THE COOLER

One of my favorite quotes from the founding era – which, like any tale of the Founders' wit and wisdom, may be apocryphal – is Washington's explanation to a skeptical Thomas Jefferson about the advantages of a bicameral legislature and specifically of a House designed for rapid action paired with a slow-moving Senate. GW is said to have asked Jefferson, "Why did you set your tea on the table before drinking it?" to which Jefferson said, "To cool it; my throat is not made of brass." Having made the point, Washington told his friend, "So it is with the legislature. The House is where we make our tea and the Senate is where we let it cool so we might drink it." I have repeated this tale to many Intro to American Government classes but I am starting to feel like both George and I are liars.
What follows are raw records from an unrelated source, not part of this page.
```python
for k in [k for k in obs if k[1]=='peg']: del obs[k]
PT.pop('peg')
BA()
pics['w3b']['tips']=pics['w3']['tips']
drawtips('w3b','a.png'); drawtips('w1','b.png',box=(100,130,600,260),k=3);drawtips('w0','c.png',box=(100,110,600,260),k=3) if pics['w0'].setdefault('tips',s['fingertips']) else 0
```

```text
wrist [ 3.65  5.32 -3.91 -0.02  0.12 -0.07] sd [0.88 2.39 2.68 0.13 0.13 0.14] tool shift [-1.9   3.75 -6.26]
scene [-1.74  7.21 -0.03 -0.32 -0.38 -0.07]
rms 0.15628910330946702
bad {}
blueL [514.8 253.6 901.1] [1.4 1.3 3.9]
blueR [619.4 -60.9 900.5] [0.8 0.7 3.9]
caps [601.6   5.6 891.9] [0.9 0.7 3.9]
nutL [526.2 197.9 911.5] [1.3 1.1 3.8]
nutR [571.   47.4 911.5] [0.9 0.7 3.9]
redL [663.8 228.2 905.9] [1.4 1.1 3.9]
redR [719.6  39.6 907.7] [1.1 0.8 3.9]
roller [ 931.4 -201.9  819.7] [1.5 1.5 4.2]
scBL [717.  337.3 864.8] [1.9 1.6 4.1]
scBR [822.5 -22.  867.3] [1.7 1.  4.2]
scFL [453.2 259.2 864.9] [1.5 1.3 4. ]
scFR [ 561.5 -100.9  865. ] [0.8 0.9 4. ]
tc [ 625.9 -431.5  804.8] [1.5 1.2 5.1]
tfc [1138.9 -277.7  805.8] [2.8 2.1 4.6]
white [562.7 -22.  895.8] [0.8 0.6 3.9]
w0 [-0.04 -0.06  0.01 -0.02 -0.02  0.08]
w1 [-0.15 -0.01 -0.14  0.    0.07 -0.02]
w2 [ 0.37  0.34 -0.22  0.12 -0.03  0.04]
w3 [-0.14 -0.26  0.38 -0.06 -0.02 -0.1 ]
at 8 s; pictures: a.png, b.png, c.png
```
The House is still where we make our tea, but the Senate is now where we send it until one of two outcomes: either 40% of the chamber decides that no one will be having tea or it gets so cold that no one in their right mind would want to drink it anymore.

The current debacle with the President's healthcare legislation should be provoking discussion about the efficacy of our legislative system overall, as it is becoming apparent that as the two parties have polarized the Senate has become an all-or-nothing game of Russian roulette in which the majority either rams legislation through the minority or a coalition of just two out of every five Senators can bring the proceedings of the entire body to a grinding halt. In other words, our government is "broken" not ideologically but institutionally; the current political realities have rendered the Senate's rules, well-intentioned and lofty they may be, ineffectual or worse.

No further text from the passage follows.